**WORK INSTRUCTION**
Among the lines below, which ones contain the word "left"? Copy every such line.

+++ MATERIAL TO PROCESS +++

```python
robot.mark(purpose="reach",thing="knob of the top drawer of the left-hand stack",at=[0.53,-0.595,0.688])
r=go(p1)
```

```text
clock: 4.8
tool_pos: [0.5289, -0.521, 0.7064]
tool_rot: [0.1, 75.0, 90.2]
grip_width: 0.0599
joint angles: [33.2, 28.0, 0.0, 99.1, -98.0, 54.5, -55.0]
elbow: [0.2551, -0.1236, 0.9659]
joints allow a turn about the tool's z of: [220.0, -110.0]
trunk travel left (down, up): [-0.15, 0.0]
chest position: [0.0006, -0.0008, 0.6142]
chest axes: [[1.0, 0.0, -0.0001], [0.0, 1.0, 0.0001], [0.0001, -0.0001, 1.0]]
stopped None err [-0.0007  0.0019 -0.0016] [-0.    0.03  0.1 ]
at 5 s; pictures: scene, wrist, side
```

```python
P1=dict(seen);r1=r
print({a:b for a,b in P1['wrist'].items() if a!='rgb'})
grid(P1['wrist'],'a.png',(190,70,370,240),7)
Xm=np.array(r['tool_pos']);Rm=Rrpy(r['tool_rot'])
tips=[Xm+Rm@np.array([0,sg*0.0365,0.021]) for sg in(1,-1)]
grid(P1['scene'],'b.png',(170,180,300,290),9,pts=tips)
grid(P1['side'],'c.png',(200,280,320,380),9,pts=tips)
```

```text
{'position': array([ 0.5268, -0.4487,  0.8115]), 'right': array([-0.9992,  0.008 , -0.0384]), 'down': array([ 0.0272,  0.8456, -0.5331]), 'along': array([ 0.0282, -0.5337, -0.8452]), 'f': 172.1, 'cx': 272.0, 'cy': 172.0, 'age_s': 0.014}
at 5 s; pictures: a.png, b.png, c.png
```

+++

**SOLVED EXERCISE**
robot.mark(purpose="reach",thing="knob of the top drawer of the left-hand stack",at=[0.53,-0.595,0.688])
trunk travel left (down, up): [-0.15, 0.0]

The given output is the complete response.